Human rights organization urges airline to dismiss employee who announced plane would land in 'occupied Palestine.'
The chief executive of airline Ryanair has apologized after a flight attendant announced that the Israeli city of Tel Aviv was "in Palestine."
Accordint to BBC, Eddie Wilson told the Simon Wiesenthal Center that "it was an innocent mistake."
The B'tsalmo Human Rights in the Jewish Spirit organization is urging Ryanair to fire the employee who announced on loudspeaker that Tel Aviv is part of "occupied Palestine."
The letter, signed by B'tsalmo CEO Shai Glick, was sent to Ryanair, the Israeli Embassy in Dublin, the Irish Embassy in Israel, and Israel's Foreign Minister, Transportation Minister, and Diaspora Affairs Minister.
It describes, "Passengers on a Ryanair flight from Italy to Tel Aviv (FR 3794 on June 10, 2023)
were shocked after a flight attendant repeatedly described their final destination as 'Occupied Palestine.'"
"'All passengers are requested to return to their seats as the plane is about to land in Tel-Aviv in occupied Palestine,' the flight attendant said, repeating the sentence several times in English and Italian."
The letter continued, "Ryanair’s CEO reportedly apologized and said he was '100% satisfied that this
was an innocent mistake with no political overtones or intent.'"

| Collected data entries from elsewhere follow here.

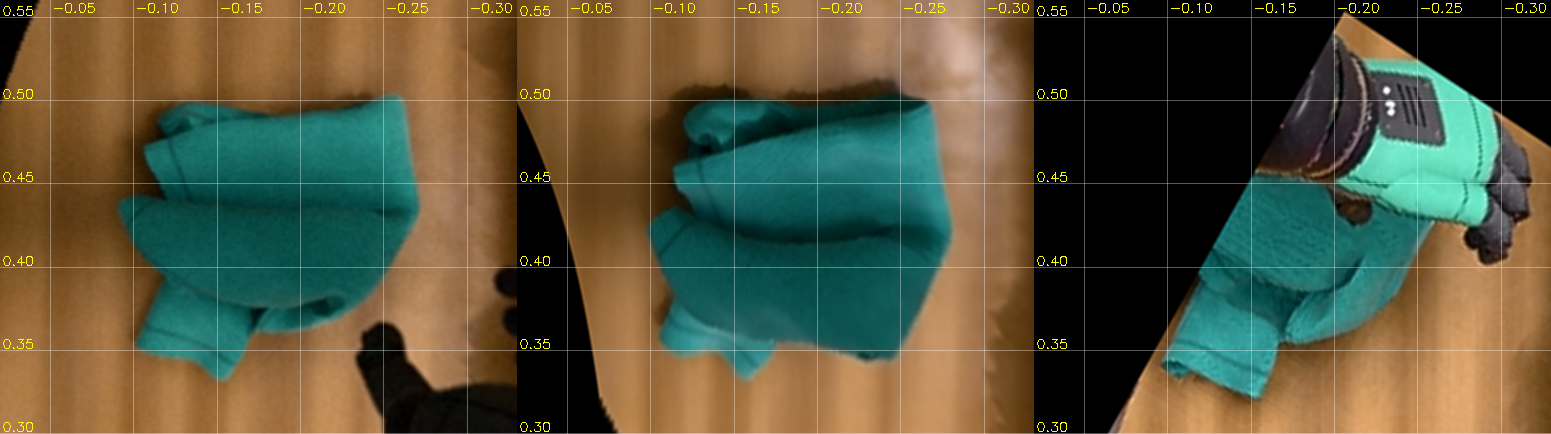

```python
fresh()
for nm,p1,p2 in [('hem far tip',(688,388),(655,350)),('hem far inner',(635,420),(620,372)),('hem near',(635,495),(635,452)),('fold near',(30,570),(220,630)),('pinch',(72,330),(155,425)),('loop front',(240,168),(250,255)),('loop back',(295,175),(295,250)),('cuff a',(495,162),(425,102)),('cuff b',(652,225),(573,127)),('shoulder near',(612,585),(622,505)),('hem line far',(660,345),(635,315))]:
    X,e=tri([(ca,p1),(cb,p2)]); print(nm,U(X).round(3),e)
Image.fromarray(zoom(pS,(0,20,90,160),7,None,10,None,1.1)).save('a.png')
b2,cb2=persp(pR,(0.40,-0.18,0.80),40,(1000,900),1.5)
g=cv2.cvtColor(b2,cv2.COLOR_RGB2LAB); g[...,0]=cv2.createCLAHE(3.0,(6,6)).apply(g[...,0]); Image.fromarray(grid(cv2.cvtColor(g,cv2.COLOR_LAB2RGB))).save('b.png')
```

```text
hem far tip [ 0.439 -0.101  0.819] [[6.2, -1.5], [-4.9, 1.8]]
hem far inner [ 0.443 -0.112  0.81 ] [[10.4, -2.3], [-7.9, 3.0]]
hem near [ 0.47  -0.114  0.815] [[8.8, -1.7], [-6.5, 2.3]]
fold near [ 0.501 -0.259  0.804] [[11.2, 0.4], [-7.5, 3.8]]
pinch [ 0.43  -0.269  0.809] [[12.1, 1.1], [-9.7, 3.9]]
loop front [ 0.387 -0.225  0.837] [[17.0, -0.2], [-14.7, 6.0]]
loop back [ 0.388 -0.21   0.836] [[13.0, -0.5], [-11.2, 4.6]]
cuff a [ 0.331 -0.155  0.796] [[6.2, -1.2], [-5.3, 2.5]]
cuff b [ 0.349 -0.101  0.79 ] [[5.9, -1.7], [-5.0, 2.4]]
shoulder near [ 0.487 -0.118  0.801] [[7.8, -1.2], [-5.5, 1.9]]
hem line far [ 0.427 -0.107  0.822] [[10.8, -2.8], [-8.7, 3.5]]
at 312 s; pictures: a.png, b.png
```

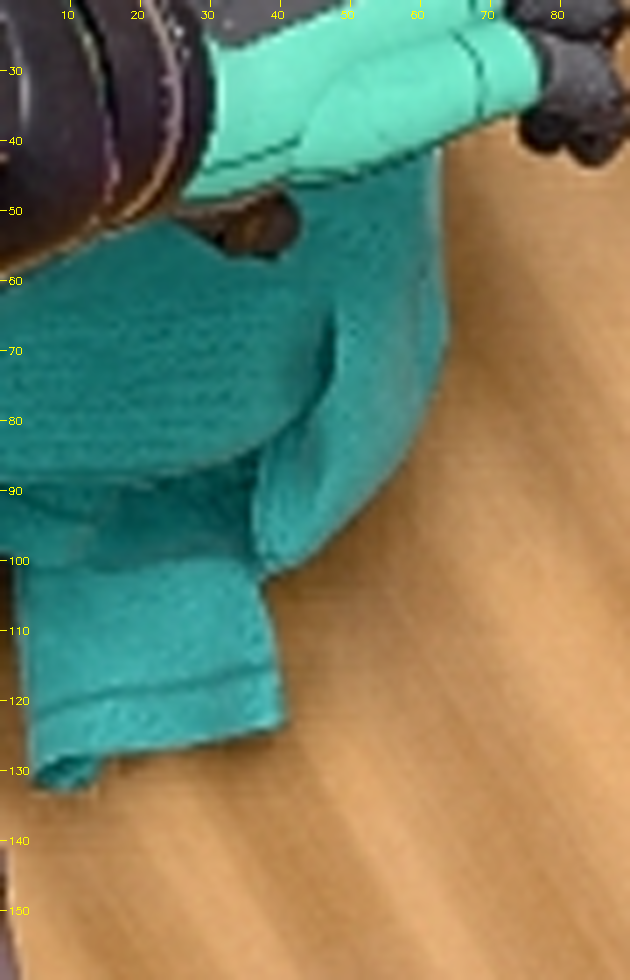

"We find the incident highly offensive and the lame excuse provided in the apology to be dishonest and insulting. This was clearly an intentional and highly offensive and malicious political statement by the flight attendant. The name of a country is not something that people make 'innocent mistakes' about, especially not in the context of the highly sensitive Israeli/Palestinian conflict.